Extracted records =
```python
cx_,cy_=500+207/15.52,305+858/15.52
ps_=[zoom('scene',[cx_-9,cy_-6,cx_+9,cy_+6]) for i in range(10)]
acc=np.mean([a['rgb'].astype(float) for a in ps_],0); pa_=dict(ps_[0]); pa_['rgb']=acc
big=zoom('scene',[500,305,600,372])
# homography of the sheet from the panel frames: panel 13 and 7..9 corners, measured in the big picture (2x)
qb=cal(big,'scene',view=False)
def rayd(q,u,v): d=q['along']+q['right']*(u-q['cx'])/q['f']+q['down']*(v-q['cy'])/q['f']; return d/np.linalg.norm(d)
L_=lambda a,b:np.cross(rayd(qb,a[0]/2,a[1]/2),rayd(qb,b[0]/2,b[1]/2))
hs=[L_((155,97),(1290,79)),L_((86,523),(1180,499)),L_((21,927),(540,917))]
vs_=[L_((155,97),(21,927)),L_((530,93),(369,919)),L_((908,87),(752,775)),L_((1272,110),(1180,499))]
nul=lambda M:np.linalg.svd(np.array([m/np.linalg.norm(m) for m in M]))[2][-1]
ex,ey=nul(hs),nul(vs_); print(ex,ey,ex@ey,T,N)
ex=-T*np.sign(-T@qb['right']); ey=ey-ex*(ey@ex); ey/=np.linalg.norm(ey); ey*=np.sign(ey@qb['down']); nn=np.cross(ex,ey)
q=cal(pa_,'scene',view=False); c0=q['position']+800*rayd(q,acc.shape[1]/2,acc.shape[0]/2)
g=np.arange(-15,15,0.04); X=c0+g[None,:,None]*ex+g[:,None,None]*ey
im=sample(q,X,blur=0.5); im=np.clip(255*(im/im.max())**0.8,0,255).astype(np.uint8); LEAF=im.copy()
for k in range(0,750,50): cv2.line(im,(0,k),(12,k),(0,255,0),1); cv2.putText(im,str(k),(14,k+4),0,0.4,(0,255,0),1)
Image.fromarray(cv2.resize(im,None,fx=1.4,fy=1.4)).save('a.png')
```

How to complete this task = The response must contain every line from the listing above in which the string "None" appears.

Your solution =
g=np.arange(-15,15,0.04); X=c0+g[None,:,None]*ex+g[:,None,None]*ey
Image.fromarray(cv2.resize(im,None,fx=1.4,fy=1.4)).save('a.png')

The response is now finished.